There are many more examples but basically, autistic masking is when an autistic person pretends to be “non-autistic” or neurotypical. This is accomplished by observing, analyzing, and reciprocating “social normalcy” in a calculated manner.

I am thankful for all the love, care, and support in my life from family and friends. I am also thankful the few family members who consistently mock my inability to pay rent and threaten me with homelessness whenever their lack of empathy is called out. I mean that. It makes social relationships clearer when family reveals themselves because then I don’t have to wonder whether or not they actually care about me as a human being beyond familial roles.

This is how I sleep.

I don’t know who else this might work for, but I highly recommend sleeping with a break in the middle for maximum rest. I go to sleep for about 4-5 hours, stay awake for 1-3 hours, then go back to sleep for another 3-4 hours. I always feel the most rested when I sleep with a break in the middle.

I always wake up in the middle of sleep, wide-awake, for no apparent reason. And I never feel fully rested when I do sleep without a break. I’ve tried sleep aid prescriptions but they make me lethargic the next day or they don’t work at all. Sleeping with a conscious break has been the one remedy that does work.

School is not necessary for everyone.

I use to believe that I was stupid and worthless for not being able to pass advanced math classes, but not anymore! This past year, I found out I have dyscalculia. This is similar to dyslexia with letters, except the challenges with dyscalculia consist of manipulating numbers and symbols and performing arithmetic in a timely and arbitrated manner. The irony in this is that I find advanced math fascinating, just not in a classroom setting.

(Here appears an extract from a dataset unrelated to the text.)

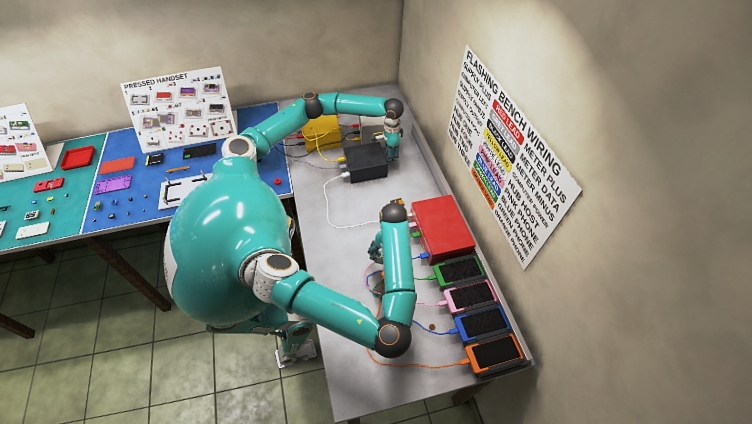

A huge significance in this realization is that I have been working on a degree in electronic engineering for the past decade to help me get hired somewhere as an electronic repair technician. There’s a LOT of math in this degree and the thing is, I’m already self-taught in basic electronic repair. If I can do that, I can teach myself advanced electronic repair. I don’t need to prove that my skills are valuable to anyone but myself.

Digital communication is isolating

Digital socializing with loved ones is useful and an effective deterrent against spreading COVID. With that said, we need to collectively understand that for many of us, relying solely on digital representations of our loved ones is not a viable alternative to physical human contact.

Before anyone comments with a rebuttal or reports me, I’m not stating that people should ignore precautionary measures for COVID. I’m stating that social isolation is not the end-all solution for it and that being subjected to digital communication can be a contributor to isolation itself.

Personally, I was diagnosed with CPTSD back in January and before that, I was unable to be around people. Now that I am in the healing stage, I require physical contact with loved ones nearly everyday or my mental health will decline again. I refuse to let that happen. Digital communication does not satisfy my needs because it requires a massive amount of mental energy to imagine who people are beyond pixels and digital sound.

I understand the COVID pandemic is a deadly one, but we cannot ignore the existing isolation pandemic that has massively caused suicidal deaths. Mental health is a part of physical health and cannot be separated just because it’s convenient.

All genders experience emotion.

When a man says that a woman is too emotional as an insult, it seems like that man is projecting that he is unable to process his own emotions. If he did process his own emotions, then he would understand that emotional expression is a normal part of processing emotions.

Giving the stoic impression of emotional strength is not the same as actually having it. Furthermore, this social norm of suppressing emotions seems to have resulted in men calling other men “women” as an insult whenever a man expresses emotion.

We need to stop subjecting ourselves to emotional apathy disguised as strength, because we’re only hurting ourselves. If we were to divide our strength into two equal parts, half of our strength comes from facing the world, and the other half comes from facing ourselves.